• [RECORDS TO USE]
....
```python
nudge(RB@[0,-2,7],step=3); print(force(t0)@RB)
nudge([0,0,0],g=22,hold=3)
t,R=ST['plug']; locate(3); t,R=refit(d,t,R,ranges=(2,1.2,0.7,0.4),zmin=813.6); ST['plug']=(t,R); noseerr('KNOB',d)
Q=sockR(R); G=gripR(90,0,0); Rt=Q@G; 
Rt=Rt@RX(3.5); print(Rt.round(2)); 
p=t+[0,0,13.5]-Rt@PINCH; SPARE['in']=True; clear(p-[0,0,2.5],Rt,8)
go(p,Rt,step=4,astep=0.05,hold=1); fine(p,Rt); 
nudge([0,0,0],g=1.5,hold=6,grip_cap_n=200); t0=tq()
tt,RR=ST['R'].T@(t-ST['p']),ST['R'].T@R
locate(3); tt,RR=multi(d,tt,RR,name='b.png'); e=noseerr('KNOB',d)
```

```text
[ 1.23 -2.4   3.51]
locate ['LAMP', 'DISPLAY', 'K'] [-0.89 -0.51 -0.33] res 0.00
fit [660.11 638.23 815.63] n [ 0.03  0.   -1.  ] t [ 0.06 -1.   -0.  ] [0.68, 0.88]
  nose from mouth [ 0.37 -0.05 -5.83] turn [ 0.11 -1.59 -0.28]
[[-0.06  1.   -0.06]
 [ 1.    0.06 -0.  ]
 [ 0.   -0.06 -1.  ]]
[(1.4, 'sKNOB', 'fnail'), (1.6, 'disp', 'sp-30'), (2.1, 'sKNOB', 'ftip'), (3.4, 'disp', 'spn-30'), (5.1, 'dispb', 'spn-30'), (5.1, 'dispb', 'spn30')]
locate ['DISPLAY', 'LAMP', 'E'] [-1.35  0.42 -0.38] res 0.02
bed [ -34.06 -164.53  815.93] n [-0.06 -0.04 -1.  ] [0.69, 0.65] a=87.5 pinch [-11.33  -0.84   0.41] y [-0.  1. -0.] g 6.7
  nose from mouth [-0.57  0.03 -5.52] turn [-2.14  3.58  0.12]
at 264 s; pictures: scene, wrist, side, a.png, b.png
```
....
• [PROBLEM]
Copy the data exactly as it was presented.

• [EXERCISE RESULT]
```python
nudge(RB@[0,-2,7],step=3); print(force(t0)@RB)
nudge([0,0,0],g=22,hold=3)
t,R=ST['plug']; locate(3); t,R=refit(d,t,R,ranges=(2,1.2,0.7,0.4),zmin=813.6); ST['plug']=(t,R); noseerr('KNOB',d)
Q=sockR(R); G=gripR(90,0,0); Rt=Q@G; 
Rt=Rt@RX(3.5); print(Rt.round(2)); 
p=t+[0,0,13.5]-Rt@PINCH; SPARE['in']=True; clear(p-[0,0,2.5],Rt,8)
go(p,Rt,step=4,astep=0.05,hold=1); fine(p,Rt); 
nudge([0,0,0],g=1.5,hold=6,grip_cap_n=200); t0=tq()
tt,RR=ST['R'].T@(t-ST['p']),ST['R'].T@R
locate(3); tt,RR=multi(d,tt,RR,name='b.png'); e=noseerr('KNOB',d)
```

```text
[ 1.23 -2.4   3.51]
locate ['LAMP', 'DISPLAY', 'K'] [-0.89 -0.51 -0.33] res 0.00
fit [660.11 638.23 815.63] n [ 0.03  0.   -1.  ] t [ 0.06 -1.   -0.  ] [0.68, 0.88]
  nose from mouth [ 0.37 -0.05 -5.83] turn [ 0.11 -1.59 -0.28]
[[-0.06  1.   -0.06]
 [ 1.    0.06 -0.  ]
 [ 0.   -0.06 -1.  ]]
[(1.4, 'sKNOB', 'fnail'), (1.6, 'disp', 'sp-30'), (2.1, 'sKNOB', 'ftip'), (3.4, 'disp', 'spn-30'), (5.1, 'dispb', 'spn-30'), (5.1, 'dispb', 'spn30')]
locate ['DISPLAY', 'LAMP', 'E'] [-1.35  0.42 -0.38] res 0.02
bed [ -34.06 -164.53  815.93] n [-0.06 -0.04 -1.  ] [0.69, 0.65] a=87.5 pinch [-11.33  -0.84   0.41] y [-0.  1. -0.] g 6.7
  nose from mouth [-0.57  0.03 -5.52] turn [-2.14  3.58  0.12]
at 264 s; pictures: scene, wrist, side, a.png, b.png
```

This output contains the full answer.